Lanskap tahun 1886 dengan narasi kehidupan provinsi Prancis Pont-Aven dilukis oleh Paul Gauguin selama perjalanannya di Breton pada musim panas tahun itu. Ini adalah karya yang dapat dimengerti, intinya sederhana dan eksekusi, ditulis oleh seniman dalam interval istirahatnya dari kehidupan ibukota dan untuk menyelamatkan, mengingat bahwa kehidupan di sana dibedakan oleh relatif tenang dan biaya makanan yang relatif rendah.
Lanskap provinsi Breton terjual habis di Paris, yang mendorong penulis untuk bekerja keras. Apa yang kita lihat Lapangan ini, tetapi tidak kosong dengan budaya tabur, tetapi hanya tepi kecilnya yang dikelilingi oleh gubuk-gubuk tanah liat yang miskin dengan atap rumput, tanah yang kaya di kejauhan dan banyak bukit hijau. Dilihat dari bagaimana mahkota pohon hijau tumbuh dan rumput mati, kita dapat berbicara tentang pertengahan musim panas atau akhirnya.
Bayangan panjang mengisyaratkan jam-jam awal pagi, tetapi petani yang tidur beristirahat setelah bekerja, mungkin ini malam? Pemandangannya digoreng matahari. Ada banyak bintik-bintik merah pohon, kelelahan karena panas, dan gedung-gedung yang terang benderang. Mungkin dingin di tempat teduh. Untuk menusuk bayangan mentah, Paul Gauguin menggunakan sayuran dingin, warna yang lebih jenuh.
Atap berumput ungu yang menarik dan diselingi dengan warna biru dalam kisaran hangat. Variasi detail putih dikalahkan oleh berbagai warna, tetapi tidak dengan monokrom murni. Lansekap perkebunan ternyata banyak sisi, menarik, jenuh. Adegan sehari-hari ditata dengan nyaman, dan dirancang, kemungkinan besar, untuk persepsi siaga dan suasana hati yang riang.

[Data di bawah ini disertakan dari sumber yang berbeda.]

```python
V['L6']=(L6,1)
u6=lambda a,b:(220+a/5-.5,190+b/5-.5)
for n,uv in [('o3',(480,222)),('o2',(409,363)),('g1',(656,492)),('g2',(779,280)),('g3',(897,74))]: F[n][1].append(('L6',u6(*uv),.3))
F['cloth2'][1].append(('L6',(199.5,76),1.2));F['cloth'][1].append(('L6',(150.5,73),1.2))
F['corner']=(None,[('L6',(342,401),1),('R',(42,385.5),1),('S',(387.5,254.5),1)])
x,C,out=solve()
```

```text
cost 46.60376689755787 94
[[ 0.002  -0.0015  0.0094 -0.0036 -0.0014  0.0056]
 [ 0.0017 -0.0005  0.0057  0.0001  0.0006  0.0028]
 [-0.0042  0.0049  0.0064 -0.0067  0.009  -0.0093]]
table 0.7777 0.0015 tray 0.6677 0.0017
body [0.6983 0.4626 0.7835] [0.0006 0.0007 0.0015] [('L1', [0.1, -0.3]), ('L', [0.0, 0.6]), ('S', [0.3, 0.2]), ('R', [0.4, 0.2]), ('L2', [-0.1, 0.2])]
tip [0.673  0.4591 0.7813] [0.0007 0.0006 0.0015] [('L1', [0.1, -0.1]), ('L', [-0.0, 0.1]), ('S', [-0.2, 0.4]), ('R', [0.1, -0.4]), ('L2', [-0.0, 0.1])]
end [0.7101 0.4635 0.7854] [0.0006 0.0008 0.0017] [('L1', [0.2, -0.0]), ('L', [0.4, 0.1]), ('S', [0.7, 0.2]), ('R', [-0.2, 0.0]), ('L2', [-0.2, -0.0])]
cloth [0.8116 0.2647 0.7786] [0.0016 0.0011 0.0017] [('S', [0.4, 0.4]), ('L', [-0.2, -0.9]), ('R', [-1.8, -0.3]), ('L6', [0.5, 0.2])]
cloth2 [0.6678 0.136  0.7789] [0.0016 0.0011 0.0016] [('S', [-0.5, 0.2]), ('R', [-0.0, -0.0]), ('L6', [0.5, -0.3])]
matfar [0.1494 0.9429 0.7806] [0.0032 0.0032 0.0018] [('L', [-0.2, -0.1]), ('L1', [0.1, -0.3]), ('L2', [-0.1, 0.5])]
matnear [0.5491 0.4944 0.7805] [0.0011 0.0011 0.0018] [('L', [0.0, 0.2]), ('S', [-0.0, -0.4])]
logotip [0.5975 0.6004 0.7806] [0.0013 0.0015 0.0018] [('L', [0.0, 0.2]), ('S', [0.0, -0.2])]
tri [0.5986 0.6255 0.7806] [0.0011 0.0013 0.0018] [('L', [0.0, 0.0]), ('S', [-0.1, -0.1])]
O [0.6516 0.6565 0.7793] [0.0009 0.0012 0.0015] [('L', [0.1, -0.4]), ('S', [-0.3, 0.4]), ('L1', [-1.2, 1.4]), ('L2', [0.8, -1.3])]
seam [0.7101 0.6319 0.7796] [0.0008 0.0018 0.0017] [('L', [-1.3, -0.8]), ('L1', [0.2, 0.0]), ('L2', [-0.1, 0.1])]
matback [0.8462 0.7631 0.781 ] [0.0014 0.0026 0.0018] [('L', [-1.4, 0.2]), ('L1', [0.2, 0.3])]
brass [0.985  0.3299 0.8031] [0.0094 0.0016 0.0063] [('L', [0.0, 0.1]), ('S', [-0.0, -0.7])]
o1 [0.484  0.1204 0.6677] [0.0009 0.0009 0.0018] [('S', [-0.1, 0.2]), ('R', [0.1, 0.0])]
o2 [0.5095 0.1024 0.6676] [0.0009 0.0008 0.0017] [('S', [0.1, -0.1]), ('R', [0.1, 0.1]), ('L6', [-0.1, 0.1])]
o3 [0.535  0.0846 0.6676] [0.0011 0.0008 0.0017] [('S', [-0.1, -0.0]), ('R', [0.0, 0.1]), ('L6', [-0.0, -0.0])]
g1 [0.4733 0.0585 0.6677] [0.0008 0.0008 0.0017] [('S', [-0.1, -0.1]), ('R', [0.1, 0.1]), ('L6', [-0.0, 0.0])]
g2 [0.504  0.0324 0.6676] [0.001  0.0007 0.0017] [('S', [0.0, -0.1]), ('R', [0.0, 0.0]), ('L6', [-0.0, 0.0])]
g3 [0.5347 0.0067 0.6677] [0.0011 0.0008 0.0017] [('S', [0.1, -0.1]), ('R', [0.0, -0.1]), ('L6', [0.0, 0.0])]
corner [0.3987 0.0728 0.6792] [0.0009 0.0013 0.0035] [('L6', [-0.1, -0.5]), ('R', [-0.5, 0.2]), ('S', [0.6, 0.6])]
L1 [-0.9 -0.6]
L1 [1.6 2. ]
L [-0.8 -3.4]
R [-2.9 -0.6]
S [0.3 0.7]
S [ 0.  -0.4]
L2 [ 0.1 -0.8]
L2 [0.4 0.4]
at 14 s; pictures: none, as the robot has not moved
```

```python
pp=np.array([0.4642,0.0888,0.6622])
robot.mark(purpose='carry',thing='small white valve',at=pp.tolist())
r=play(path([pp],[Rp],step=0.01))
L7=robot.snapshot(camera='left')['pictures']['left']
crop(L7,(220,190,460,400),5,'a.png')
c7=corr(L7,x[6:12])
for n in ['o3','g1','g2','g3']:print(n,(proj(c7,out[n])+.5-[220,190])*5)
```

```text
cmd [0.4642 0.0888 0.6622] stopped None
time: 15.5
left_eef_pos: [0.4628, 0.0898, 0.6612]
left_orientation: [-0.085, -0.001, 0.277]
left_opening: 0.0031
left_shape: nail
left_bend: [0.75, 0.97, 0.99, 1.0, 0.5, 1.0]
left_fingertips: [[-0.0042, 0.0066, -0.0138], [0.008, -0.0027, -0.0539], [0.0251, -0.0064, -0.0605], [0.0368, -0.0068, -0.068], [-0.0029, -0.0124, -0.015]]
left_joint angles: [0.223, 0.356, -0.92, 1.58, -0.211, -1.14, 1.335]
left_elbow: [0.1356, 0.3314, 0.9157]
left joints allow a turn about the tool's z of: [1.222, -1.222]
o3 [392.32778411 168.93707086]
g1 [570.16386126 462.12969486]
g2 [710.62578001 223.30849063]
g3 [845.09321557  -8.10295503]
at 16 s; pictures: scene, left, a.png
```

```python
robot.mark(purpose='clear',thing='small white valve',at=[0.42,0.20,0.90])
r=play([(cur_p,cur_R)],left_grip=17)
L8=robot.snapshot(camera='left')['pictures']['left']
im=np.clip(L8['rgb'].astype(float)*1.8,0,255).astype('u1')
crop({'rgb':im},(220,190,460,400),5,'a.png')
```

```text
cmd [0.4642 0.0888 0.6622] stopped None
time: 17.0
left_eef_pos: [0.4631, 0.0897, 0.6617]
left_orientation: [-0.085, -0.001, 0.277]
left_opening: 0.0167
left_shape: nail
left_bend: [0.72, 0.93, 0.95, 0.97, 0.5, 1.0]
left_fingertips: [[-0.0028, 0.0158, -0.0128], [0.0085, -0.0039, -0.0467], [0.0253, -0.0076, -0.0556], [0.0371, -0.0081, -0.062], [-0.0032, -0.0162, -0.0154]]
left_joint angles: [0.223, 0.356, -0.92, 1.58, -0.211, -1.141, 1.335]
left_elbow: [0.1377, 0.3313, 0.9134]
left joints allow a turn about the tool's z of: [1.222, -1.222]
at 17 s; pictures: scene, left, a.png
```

Warna pedesaan tidak akan menghiasi aula, tetapi akan menekankan kenyamanan ruang makan, interior pedesaan, dan ruang belajar. Surat yang tenang, yang tidak terlihat seperti pencinta semprotan Gauguin yang kontras, memberikan kehangatan dan aroma rumput yang belum dibersihkan. Brittany, dengan kebosanannya, menjadi liburan nyata dalam karya Paul Gauguin. Sapuan sapuan sapuannya dengan berani dicetak dedaunan dan batu di kanvas, yang, kemungkinan besar, tidak lagi dalam kehidupan nyata. Area yang terfragmentasi ini kosong, ditanami sesuatu yang dapat dimakan, dan reruntuhan – pagar telah hancur menjadi teka-teki dari waktu ke waktu. Kita beruntung. Gauguin memaksa Pont Aven, kota seniman, untuk hidup selamanya dalam karyanya, di lanskap ini.